For all of us tired of hearing and reading the chatterati’s wailing and gnashing of teeth over Brexit the past few weeks have been a pleasant break from the routine agonising about the damage the UK’s leaving the Union would do to the UK economy and the lives of its people. It seems member states have declared open season on Brussels. First Germany routine torpedoed European Central Bank policy when the Federal Constitutional Court ruled that EU fiscal policy violated the German constitution and asserted that German law is supreme in Germany. EU officials begged to differ and announced that the EU law takes precedence over that of member states. If Germany does not support (i.e. stump up for,) the European Central Bank”s COVID-19 financial support for hard up nations policy, economists predict the European Single Currency system (the Euro,) could collapse. The upcoming showdown is likely to be bloodier than the climax of a Clint Eastwood western.
Meanwhile Italy, not a million kilometres removed from the German crisis as it is the Eurozone’s third largest economy and biggest debtor nation, could trigger a different kind of crisis for the EU by making moves to follow Britain out of the Union as the coalition government falters and the biggest thorn in Brussels side, nationalist leader Matteo salvini, prepares to return to power. Italy’s leaving is already being called Quitaly. But look who is sticking his nose in.

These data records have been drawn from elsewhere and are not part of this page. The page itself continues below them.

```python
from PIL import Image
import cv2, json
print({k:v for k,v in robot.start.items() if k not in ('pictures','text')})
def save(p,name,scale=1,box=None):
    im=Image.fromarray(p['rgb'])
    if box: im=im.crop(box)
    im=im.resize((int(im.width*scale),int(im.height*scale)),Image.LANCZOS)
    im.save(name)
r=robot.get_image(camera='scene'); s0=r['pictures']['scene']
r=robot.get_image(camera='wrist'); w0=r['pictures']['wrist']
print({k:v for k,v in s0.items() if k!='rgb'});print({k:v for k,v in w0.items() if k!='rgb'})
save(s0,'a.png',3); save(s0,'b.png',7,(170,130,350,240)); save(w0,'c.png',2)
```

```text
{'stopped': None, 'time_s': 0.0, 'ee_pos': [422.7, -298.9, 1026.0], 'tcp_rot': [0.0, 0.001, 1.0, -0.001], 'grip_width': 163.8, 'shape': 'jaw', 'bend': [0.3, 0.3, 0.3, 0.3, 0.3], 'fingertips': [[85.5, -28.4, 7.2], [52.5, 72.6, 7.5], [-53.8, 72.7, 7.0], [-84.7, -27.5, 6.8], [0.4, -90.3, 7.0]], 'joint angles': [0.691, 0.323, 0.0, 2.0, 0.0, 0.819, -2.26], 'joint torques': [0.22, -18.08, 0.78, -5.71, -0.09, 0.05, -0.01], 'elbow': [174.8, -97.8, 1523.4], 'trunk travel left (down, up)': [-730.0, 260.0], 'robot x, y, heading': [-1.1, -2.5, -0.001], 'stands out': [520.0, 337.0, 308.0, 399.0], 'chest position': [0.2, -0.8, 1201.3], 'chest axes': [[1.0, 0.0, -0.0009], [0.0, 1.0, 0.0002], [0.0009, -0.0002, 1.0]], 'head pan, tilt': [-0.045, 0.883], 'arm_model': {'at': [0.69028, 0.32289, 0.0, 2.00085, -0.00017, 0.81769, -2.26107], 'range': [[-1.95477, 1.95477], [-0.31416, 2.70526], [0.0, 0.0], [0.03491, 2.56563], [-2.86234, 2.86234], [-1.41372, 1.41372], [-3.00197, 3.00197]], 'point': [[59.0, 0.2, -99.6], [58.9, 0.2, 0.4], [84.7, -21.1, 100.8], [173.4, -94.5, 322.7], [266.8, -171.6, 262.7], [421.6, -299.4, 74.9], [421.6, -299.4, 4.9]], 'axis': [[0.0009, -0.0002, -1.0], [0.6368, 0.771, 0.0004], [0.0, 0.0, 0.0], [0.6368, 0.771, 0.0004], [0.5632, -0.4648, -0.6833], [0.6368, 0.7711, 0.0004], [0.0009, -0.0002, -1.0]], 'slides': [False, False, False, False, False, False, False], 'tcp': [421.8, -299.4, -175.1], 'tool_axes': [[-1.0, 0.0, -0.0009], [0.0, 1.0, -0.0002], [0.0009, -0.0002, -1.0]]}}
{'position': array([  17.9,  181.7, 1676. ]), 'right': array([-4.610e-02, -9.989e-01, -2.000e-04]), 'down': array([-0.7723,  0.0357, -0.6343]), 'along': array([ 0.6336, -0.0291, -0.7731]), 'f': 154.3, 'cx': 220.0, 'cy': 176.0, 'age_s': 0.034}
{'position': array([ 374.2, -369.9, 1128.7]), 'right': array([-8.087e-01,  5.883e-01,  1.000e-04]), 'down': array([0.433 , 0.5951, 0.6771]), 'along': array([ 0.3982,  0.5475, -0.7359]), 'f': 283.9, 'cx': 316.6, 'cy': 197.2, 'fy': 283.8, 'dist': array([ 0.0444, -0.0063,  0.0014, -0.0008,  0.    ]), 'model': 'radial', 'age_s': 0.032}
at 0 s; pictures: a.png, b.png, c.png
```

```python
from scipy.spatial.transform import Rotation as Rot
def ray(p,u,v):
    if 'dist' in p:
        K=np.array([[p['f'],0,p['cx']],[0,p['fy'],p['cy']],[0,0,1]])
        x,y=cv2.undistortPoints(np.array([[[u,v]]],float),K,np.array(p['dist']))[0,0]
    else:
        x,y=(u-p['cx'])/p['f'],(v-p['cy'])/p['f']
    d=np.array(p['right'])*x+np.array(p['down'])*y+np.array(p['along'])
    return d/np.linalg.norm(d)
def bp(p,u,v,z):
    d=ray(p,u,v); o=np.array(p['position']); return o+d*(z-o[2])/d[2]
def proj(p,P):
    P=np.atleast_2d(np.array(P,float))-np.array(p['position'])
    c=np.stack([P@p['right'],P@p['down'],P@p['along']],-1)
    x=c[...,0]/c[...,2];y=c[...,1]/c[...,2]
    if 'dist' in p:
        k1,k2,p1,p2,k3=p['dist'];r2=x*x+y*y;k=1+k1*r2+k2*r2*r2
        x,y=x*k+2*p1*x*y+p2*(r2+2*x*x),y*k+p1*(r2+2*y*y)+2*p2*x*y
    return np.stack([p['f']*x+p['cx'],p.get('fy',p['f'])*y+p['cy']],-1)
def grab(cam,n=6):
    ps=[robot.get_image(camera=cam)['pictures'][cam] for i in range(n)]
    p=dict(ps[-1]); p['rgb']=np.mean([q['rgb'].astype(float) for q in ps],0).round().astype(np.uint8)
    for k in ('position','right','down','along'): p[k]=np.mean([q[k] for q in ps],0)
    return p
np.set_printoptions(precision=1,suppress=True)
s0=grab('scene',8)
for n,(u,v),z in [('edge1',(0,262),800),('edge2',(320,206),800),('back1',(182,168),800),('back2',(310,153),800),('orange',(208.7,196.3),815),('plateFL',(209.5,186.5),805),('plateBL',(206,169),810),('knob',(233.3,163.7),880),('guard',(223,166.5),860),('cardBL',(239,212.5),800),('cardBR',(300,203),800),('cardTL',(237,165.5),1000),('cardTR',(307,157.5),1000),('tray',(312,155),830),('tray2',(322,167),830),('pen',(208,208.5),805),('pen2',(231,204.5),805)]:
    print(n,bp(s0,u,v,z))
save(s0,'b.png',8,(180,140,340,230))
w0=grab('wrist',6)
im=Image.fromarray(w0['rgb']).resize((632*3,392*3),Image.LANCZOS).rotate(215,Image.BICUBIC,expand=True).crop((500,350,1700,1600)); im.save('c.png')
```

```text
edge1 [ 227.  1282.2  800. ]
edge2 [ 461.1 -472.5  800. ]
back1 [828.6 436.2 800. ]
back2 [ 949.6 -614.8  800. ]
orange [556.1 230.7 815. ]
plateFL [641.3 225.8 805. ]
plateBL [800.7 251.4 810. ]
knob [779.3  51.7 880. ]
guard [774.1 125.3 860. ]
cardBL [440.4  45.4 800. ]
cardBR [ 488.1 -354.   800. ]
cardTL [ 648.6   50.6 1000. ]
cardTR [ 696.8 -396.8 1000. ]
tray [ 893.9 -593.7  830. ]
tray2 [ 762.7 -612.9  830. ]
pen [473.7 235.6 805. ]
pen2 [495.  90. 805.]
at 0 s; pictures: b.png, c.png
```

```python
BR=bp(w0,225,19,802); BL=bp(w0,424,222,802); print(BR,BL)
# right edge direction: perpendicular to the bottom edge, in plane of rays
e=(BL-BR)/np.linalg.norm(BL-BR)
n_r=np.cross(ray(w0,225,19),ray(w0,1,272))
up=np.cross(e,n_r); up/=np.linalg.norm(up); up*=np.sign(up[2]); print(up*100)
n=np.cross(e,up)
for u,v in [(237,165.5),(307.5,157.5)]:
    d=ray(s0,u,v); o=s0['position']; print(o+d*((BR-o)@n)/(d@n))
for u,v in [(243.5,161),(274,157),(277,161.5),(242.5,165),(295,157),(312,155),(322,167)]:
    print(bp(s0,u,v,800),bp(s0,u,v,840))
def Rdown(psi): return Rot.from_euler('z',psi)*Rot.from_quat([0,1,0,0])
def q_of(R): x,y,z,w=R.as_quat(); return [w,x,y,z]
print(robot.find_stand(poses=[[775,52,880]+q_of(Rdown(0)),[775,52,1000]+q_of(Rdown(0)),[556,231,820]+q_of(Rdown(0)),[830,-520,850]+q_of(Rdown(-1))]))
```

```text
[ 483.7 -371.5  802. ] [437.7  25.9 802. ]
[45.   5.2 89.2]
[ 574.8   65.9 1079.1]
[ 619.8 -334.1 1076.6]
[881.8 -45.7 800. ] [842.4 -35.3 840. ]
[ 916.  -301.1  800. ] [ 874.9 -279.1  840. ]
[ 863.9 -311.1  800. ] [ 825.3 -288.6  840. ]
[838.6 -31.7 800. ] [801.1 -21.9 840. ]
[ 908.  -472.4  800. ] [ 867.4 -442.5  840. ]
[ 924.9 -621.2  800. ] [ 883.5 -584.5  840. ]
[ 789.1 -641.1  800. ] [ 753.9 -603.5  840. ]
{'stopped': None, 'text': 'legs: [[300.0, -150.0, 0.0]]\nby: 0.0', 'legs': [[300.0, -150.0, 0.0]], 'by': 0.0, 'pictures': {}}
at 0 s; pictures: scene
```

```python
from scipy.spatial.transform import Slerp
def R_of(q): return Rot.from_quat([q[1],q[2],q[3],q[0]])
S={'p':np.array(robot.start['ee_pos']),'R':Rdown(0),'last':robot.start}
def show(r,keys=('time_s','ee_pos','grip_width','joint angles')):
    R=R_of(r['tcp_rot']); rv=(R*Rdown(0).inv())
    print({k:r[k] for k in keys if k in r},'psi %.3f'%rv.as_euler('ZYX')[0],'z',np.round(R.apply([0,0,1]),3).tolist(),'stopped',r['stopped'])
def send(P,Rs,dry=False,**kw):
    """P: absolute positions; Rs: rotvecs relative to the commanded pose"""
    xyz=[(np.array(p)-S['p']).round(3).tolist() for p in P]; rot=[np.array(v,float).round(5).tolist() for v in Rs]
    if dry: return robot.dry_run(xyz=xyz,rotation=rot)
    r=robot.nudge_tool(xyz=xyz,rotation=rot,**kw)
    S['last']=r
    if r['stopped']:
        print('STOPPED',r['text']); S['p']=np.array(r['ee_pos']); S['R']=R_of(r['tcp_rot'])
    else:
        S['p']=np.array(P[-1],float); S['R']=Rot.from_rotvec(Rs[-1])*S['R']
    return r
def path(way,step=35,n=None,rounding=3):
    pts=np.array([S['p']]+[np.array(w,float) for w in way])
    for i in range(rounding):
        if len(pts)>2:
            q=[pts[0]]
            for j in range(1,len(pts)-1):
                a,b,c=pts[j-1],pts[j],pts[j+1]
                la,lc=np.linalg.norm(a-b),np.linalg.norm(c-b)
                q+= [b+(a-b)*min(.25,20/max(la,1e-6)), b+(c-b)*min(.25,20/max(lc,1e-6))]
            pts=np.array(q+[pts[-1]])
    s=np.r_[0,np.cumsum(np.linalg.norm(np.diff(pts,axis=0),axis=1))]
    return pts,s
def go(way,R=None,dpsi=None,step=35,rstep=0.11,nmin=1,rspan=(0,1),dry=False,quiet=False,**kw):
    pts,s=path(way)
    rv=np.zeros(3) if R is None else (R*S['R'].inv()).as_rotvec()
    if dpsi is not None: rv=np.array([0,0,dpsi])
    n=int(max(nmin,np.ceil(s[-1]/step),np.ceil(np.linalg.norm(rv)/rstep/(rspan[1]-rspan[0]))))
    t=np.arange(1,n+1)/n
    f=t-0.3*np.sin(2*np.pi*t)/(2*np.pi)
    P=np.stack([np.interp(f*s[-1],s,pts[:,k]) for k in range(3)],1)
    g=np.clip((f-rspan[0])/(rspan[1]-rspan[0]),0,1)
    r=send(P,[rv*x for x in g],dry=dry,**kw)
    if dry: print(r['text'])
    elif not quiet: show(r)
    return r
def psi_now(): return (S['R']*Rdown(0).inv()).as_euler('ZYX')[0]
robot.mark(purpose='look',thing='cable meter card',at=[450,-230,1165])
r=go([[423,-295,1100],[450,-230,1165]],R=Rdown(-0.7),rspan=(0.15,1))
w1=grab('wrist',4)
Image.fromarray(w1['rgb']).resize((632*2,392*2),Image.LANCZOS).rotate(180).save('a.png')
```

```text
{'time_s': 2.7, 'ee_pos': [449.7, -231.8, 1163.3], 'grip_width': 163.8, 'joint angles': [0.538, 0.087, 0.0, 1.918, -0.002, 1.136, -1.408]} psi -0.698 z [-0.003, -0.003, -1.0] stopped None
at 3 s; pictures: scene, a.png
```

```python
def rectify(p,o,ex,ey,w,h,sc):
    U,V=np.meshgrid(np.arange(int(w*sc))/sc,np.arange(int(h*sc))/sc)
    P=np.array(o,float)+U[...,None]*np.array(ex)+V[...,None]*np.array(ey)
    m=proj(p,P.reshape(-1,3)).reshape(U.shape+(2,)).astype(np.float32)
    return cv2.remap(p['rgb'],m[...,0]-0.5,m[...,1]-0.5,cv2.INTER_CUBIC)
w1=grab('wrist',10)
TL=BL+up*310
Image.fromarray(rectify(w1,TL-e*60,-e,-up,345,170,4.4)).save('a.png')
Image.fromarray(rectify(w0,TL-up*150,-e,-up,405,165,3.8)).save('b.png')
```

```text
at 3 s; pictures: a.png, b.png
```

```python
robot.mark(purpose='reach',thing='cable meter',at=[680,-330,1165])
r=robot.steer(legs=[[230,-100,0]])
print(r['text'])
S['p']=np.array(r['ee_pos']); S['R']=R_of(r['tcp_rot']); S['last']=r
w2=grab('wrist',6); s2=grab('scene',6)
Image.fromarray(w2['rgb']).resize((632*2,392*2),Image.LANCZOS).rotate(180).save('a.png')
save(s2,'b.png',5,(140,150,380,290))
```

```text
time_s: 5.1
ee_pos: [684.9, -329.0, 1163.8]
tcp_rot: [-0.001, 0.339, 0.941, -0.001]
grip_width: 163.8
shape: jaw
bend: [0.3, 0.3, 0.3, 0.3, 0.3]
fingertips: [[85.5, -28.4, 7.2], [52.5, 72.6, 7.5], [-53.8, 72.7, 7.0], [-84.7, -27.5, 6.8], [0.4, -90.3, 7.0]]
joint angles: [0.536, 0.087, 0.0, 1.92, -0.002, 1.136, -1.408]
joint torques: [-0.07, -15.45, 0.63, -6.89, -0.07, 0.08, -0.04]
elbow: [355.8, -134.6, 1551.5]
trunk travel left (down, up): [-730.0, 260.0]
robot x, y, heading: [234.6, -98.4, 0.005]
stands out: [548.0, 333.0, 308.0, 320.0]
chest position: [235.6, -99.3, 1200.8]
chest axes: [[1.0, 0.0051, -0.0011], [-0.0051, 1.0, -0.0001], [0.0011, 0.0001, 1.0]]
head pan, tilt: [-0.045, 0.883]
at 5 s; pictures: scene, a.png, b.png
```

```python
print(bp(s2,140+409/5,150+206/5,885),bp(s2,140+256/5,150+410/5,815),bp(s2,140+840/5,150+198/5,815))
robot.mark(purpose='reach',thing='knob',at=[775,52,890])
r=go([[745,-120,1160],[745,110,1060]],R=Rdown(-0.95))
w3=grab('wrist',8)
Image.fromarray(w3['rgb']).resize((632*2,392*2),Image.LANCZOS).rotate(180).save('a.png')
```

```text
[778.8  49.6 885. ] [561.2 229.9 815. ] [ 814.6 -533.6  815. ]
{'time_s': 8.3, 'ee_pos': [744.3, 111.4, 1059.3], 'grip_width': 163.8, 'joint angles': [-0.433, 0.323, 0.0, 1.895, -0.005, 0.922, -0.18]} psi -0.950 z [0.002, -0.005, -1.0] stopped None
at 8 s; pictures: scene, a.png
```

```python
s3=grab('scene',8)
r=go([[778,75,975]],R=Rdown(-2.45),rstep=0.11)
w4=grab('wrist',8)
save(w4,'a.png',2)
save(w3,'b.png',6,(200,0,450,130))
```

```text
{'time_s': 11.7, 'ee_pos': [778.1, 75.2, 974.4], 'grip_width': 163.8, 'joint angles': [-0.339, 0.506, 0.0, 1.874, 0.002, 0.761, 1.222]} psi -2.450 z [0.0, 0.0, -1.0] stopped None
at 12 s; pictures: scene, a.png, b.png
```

Translated from Il Giornale with DeepL translation software
“Fortunately Matteo Salvini’s personal popularity has declined since he left the government, but support for his positions is gaining momentum”:- Soros
New offensive by financier George Soros against leghist leader Matteo Salvini. After the interview given a few days ago to IlSole24Ore, in which the founder of the Open Society Foundations accused the former Interior Minister of wanting to take Italy out of the EU and the euro, the Hungarian-born tycoon launches another strait-leg attack against Salvini.
It is very “important”, according to the financier, the question of how to prevent other countries from following the UK’s path. “I am particularly concerned about Italy. Matteo Salvini, leader of the League, is working to get the country out of the euro and the EU,” he stressed in an interview with the Dutch newspaper De Telegraaf, as reported by the press agency Adnkronos. “Fortunately – continues Soros – his personal popularity has decreased since he left the government, but support for his positions is gaining momentum. What would Europe be without Italy? Italy has been the most pro-European country. Italians had more faith in Europe than in their own governments, for very good reasons, but they were mistreated during the 2015 refugee emergency”.
The European Union, added George Soros, “applied the so-called Dublin rules, leaving all the burden to the first country where the refugees arrived, without any sharing of the financial burden. At this point the Italians chose en masse to vote in favour of the League of Salvini and the 5 Star Movement”. Again with reference to our country, the magnate explains that “the relaxation of the rules on State aid” EU, “which favours Germany, was particularly unfair to Italy, already the weakest subject in Europe, and then also the hardest hit by Covid-19”. Among European countries, Italy once again proves to be at the centre of the financier’s interests.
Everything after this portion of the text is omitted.